The music business was filled with guys like me. They worked with their hands all day in construction, and played music at night. But I was the exact opposite of them, too. I played music for money and built things for the love of it.

I’ve had a few book’s worth of odd and interesting things happen to me while I was playing. I could never remember all the places I’ve played in, and I can’t even remember all the bands I’ve been in. For a while, I’d play with a different set of people four or five nights a week. I don’t miss it all that much, really.

I got to wondering how many people I could recall that I played with that would turn up on YouTube. I was tickled to find two in one video. Pinetop Perkins and Luther Guitar Junior Johnson. They’re both playing with the magnificent Muddy Waters:

Pinetop seemed ancient to me back then, twenty years ago and more, and he’s still alive today and performing at 94 years old. We played in the Civic View Inn in Providence. The dressing room for the bands was upstairs, and it was… how do I put this delicately… um, well, they had shag carpeting on all the walls and the floor and ceiling too. There was a TV bolted to the wall up in the corner; the movies they were playing on there continuously would make an animal husbandry specialist blush. I avoided the doorknob, and there was no power on earth that could compel me to enter the bathroom under any circumstances. Pinetop was bored, so we went down to the bar. I thought it was funny that Pinetop called Johnny Walker Red, his favorite, “high test,” just like my uncle does. I bought him a great deal of it.
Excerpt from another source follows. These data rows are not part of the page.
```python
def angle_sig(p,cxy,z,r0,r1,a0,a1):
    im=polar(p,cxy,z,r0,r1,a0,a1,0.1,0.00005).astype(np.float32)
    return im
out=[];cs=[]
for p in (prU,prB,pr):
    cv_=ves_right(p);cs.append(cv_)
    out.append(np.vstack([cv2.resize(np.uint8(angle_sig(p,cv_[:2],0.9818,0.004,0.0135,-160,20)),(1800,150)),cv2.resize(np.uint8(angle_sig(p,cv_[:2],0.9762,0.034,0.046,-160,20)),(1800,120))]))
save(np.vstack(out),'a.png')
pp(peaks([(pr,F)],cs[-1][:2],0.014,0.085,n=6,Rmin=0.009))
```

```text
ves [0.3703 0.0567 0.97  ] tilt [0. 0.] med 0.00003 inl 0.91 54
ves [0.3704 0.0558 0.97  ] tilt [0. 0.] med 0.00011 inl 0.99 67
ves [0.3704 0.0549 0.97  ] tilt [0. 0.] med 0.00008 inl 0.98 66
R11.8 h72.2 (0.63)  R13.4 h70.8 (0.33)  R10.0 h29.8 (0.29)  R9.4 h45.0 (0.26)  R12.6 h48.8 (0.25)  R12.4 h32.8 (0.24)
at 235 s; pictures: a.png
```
He was almost fifty years older than me, but we had more in common than I had with people I considered my friends. He wore a huge cowboy hat, was skinny as a rail, told a million stories. We had a blast. Some guys in his band didn’t show, so we opened for him and played with him too. All he needed was a piano, really.

I can’t remember where the Luther Johnson gig was. That’s him playing the guitar over in the right hand side of the frame. He was one of those guys — lively, talented, good enough to make a living at it, never making a lot of money. I remember giving him a ride back to his house. He lived in a tidy little suburb south of Boston somewhere, and was anxious to get back home to his family. Now that’s my kind of guy. I always am too.